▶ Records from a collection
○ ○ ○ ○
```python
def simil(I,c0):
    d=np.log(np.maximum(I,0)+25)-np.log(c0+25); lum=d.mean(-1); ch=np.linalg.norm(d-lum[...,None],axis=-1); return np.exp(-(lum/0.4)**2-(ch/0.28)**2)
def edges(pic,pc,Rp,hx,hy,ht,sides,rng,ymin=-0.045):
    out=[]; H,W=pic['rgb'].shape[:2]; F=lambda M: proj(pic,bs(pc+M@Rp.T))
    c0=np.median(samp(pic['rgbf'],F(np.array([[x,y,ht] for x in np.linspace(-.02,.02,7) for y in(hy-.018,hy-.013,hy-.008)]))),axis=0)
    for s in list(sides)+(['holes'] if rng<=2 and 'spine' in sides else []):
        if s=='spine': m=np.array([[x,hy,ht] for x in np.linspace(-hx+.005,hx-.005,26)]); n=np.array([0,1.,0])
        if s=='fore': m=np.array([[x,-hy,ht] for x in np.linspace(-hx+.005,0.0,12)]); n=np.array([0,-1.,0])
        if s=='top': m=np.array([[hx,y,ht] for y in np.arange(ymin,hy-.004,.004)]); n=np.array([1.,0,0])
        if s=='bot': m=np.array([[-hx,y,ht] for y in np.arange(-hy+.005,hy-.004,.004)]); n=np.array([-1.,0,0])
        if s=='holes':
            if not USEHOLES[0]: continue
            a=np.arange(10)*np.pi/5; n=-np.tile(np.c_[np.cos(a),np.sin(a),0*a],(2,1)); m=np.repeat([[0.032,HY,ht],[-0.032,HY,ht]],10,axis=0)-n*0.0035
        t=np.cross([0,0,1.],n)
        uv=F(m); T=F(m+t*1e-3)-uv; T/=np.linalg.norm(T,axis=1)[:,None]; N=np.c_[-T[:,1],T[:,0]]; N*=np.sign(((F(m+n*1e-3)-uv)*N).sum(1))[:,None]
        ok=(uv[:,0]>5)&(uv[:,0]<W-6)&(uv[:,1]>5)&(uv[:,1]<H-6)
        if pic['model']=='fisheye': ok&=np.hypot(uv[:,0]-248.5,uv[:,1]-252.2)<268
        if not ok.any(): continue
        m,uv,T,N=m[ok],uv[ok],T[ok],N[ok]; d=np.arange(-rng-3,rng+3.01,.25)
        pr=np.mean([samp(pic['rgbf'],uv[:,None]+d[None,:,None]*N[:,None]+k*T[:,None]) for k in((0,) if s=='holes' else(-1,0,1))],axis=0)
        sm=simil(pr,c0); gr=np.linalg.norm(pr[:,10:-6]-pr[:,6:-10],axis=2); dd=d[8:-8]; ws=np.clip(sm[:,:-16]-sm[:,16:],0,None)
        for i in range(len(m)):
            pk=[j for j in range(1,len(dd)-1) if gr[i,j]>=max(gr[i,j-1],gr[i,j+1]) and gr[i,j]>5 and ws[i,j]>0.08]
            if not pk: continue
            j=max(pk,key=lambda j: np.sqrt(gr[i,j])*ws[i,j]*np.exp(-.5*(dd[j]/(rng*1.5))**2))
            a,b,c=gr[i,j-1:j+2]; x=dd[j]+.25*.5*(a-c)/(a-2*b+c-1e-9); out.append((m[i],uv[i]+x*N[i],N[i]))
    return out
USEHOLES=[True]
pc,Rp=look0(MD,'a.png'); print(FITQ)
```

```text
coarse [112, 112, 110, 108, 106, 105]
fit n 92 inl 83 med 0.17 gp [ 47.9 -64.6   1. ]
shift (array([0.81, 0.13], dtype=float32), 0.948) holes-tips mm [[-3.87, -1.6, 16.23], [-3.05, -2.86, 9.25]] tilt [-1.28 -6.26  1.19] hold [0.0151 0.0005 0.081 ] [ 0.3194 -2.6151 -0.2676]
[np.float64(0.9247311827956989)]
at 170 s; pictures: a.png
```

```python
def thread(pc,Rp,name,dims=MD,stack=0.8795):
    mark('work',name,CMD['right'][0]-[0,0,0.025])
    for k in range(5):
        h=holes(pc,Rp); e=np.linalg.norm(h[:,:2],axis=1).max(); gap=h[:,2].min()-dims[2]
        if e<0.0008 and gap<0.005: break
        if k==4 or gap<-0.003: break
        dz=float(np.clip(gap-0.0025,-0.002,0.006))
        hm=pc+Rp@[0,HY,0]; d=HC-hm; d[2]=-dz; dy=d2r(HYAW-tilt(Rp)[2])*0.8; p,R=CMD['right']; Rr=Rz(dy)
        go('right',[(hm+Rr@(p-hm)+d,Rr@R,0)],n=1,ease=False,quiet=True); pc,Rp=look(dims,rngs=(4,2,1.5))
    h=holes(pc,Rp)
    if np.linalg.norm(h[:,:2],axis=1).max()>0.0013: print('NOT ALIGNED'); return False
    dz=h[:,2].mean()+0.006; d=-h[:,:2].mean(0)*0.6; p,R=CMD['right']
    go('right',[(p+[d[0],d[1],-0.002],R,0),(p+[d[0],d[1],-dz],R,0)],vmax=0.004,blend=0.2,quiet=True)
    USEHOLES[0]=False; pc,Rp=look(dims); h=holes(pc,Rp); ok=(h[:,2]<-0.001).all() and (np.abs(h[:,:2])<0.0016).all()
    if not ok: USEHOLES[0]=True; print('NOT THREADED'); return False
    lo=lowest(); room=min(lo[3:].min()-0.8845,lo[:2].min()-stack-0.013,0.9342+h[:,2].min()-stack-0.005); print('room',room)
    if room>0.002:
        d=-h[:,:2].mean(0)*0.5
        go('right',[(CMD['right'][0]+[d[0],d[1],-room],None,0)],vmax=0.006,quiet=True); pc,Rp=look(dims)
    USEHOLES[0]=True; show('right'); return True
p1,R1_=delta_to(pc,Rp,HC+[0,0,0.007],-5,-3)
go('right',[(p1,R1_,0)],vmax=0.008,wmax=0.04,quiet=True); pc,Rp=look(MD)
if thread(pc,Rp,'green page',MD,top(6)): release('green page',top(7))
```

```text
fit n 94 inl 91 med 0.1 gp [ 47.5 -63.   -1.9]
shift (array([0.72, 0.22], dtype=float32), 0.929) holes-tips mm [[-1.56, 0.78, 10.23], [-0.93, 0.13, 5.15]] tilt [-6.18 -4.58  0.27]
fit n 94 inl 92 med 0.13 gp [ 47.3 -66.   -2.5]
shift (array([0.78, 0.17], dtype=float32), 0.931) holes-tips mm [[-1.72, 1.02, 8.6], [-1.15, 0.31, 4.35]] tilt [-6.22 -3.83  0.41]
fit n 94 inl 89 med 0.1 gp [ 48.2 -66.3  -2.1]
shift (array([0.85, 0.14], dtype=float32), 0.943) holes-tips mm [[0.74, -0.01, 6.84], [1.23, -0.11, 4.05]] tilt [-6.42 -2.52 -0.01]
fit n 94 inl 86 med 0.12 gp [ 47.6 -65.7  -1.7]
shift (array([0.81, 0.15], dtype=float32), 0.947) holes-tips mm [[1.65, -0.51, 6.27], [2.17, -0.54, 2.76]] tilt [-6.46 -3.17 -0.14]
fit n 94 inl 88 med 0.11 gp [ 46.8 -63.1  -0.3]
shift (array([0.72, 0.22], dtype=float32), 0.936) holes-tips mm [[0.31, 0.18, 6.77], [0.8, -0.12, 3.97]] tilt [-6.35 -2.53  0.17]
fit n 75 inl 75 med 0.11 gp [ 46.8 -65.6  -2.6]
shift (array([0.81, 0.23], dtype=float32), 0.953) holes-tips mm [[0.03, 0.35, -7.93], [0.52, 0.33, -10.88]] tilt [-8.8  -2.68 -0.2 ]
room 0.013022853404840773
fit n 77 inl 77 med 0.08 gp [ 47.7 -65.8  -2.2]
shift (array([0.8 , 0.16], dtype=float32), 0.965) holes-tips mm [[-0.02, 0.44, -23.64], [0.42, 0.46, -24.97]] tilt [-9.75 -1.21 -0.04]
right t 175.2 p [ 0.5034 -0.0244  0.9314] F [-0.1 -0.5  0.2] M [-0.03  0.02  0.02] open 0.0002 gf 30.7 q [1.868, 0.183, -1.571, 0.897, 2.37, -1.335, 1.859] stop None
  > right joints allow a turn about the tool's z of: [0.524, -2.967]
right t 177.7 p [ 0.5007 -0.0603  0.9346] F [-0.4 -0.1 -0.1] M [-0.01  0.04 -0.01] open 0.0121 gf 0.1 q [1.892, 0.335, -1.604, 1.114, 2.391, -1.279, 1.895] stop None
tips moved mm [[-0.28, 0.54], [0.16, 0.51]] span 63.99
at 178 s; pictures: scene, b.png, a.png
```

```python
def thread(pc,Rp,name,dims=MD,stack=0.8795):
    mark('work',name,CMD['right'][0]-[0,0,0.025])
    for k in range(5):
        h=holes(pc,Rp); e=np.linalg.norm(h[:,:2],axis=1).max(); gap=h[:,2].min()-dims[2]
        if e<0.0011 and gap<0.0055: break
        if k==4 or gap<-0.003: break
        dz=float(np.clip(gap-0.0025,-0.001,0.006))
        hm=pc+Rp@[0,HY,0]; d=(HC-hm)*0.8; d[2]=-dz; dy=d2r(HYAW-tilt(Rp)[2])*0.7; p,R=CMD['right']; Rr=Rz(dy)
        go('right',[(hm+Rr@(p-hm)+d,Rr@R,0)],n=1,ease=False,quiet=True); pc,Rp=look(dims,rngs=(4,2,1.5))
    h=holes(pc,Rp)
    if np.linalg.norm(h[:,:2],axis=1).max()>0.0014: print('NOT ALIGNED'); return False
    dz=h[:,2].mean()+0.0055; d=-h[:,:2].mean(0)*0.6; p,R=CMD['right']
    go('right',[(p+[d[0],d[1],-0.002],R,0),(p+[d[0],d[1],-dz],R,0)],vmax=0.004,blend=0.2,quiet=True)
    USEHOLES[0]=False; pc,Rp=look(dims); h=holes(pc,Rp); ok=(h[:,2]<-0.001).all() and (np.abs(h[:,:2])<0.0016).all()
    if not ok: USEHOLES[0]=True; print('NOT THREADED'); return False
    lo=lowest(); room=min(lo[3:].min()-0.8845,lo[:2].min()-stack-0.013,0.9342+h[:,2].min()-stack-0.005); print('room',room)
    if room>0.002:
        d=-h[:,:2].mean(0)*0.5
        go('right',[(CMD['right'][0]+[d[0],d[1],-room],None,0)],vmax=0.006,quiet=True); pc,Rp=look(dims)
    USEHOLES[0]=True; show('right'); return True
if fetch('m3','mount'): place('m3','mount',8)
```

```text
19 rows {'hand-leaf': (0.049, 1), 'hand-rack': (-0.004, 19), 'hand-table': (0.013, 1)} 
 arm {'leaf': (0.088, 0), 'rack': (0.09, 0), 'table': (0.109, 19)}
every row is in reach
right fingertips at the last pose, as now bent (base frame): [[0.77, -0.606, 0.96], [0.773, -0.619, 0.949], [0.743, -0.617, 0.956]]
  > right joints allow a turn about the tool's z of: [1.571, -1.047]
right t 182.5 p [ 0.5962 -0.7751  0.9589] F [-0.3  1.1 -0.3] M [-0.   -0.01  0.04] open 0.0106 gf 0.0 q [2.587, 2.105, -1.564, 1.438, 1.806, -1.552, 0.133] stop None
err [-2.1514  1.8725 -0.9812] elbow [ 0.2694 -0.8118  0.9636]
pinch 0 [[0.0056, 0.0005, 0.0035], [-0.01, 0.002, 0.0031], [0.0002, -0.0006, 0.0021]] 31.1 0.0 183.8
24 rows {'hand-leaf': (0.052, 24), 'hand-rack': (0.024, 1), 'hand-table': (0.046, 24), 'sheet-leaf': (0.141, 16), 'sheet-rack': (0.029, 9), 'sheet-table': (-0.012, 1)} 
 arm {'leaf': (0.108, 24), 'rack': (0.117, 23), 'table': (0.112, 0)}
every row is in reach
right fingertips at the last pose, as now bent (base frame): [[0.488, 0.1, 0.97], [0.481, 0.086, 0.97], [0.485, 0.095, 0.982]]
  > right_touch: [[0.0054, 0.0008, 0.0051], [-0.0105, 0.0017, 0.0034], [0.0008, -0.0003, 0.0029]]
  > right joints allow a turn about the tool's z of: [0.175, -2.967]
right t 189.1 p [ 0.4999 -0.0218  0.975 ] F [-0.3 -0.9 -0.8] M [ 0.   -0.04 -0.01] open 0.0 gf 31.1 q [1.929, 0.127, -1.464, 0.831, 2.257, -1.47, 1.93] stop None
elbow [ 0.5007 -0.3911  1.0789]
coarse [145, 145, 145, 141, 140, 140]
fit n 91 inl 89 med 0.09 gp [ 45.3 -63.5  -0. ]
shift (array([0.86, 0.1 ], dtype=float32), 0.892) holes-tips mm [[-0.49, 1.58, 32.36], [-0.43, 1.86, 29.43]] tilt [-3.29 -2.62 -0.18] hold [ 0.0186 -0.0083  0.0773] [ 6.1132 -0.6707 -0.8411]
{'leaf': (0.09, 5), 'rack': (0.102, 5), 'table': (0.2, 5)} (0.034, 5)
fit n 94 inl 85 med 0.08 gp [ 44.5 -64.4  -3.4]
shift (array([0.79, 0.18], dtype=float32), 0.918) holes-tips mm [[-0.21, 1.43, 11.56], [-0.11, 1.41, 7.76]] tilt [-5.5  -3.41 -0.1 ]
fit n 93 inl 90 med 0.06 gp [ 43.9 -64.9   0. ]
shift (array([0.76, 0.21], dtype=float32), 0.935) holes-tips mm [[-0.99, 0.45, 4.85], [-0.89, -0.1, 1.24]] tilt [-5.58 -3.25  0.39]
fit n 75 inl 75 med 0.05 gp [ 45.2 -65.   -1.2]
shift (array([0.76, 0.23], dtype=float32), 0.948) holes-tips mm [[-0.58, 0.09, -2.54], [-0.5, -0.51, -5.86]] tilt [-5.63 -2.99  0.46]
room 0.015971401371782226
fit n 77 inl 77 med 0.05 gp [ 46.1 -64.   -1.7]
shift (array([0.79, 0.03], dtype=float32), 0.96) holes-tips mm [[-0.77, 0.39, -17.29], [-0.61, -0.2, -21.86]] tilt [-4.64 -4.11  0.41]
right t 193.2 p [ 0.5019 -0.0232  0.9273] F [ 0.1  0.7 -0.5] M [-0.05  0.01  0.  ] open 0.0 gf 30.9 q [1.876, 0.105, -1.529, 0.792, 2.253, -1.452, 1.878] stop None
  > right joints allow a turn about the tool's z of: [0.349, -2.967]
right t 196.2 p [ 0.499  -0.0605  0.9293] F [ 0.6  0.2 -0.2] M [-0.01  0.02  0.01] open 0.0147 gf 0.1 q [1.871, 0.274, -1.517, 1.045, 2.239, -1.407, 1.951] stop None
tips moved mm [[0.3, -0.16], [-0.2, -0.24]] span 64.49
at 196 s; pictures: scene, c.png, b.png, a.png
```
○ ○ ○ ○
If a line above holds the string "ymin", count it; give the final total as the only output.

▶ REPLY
2